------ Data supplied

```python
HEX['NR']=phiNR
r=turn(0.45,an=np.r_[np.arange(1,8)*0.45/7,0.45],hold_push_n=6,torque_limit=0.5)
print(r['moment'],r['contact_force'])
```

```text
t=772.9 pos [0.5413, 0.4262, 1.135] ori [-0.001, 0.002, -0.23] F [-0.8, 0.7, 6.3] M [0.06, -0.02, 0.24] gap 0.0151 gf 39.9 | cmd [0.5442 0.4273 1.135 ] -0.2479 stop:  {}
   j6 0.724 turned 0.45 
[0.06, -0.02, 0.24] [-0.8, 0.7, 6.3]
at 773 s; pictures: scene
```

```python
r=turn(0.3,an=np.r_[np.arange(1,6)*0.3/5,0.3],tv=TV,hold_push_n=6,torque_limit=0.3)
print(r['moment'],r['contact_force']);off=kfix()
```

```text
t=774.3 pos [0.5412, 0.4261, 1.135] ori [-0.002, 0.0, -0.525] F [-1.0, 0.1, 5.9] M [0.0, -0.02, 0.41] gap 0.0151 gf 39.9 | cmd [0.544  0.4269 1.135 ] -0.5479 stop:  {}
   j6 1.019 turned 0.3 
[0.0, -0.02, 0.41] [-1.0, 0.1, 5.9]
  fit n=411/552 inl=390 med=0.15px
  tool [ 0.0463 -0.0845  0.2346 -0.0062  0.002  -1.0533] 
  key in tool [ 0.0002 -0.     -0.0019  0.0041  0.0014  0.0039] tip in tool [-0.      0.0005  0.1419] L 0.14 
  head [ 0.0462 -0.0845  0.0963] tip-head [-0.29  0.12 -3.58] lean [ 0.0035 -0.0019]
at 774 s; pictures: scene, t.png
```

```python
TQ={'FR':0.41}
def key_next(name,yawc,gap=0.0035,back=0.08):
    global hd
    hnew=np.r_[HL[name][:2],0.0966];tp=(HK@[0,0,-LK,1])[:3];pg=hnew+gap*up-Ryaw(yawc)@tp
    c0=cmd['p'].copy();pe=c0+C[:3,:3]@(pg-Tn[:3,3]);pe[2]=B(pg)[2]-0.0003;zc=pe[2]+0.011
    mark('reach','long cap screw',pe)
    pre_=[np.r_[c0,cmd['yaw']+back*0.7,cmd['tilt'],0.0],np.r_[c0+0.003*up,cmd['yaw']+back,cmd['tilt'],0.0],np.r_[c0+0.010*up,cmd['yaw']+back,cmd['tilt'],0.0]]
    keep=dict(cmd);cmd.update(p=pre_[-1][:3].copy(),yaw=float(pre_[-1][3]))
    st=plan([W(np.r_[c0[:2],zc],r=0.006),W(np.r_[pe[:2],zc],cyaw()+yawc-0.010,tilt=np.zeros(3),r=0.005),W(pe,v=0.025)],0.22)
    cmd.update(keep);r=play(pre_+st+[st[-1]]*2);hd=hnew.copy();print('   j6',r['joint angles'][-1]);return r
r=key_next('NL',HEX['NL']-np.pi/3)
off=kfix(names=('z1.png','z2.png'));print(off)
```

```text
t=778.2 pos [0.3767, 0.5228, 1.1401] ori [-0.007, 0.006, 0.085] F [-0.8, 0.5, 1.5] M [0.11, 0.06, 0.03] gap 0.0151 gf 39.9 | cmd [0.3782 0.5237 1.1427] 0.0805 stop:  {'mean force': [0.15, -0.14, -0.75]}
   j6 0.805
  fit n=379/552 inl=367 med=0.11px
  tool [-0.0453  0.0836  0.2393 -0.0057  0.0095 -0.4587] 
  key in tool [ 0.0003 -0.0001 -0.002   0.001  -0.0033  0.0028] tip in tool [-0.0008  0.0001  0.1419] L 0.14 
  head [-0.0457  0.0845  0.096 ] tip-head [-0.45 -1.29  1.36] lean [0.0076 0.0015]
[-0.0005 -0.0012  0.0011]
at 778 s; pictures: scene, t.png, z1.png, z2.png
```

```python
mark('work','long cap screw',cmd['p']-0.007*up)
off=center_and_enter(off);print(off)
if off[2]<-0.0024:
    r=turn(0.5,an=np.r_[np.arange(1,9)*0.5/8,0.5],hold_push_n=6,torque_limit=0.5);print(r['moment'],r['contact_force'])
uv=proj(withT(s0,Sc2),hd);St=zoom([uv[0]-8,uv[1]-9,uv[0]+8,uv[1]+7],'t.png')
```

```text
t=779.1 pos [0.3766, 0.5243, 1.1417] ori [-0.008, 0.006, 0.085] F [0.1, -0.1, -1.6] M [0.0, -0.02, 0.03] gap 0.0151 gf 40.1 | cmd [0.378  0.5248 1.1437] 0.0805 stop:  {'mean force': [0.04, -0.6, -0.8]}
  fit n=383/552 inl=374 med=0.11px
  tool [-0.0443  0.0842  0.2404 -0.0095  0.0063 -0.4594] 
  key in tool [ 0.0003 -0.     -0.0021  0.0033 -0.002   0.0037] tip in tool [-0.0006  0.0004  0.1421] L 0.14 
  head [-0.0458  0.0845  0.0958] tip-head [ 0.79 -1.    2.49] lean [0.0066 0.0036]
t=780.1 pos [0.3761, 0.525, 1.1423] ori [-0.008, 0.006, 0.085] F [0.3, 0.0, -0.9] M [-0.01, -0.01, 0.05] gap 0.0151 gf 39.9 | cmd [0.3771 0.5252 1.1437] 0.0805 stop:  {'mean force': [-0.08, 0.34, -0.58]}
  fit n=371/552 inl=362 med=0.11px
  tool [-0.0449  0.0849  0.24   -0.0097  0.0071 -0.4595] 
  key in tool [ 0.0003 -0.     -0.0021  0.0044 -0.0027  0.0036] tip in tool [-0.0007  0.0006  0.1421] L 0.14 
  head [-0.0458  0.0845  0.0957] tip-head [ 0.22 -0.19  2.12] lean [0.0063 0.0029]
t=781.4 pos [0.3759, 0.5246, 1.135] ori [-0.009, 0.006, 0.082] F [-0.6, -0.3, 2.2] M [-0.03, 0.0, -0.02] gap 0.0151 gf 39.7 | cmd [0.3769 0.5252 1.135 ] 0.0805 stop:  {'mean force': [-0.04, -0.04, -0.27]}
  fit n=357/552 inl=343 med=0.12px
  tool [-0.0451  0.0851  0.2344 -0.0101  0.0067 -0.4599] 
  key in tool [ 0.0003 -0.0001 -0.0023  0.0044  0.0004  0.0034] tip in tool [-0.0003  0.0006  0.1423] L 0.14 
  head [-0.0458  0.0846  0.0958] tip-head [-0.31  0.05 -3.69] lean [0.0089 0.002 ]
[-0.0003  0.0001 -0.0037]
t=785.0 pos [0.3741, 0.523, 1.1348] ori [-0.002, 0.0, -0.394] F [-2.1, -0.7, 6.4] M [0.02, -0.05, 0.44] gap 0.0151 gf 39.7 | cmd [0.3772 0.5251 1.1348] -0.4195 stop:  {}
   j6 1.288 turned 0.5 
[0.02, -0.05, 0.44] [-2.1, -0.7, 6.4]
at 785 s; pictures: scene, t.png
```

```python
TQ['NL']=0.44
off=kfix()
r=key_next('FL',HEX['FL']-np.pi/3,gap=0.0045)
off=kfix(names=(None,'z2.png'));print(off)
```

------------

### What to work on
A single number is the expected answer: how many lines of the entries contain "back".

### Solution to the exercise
2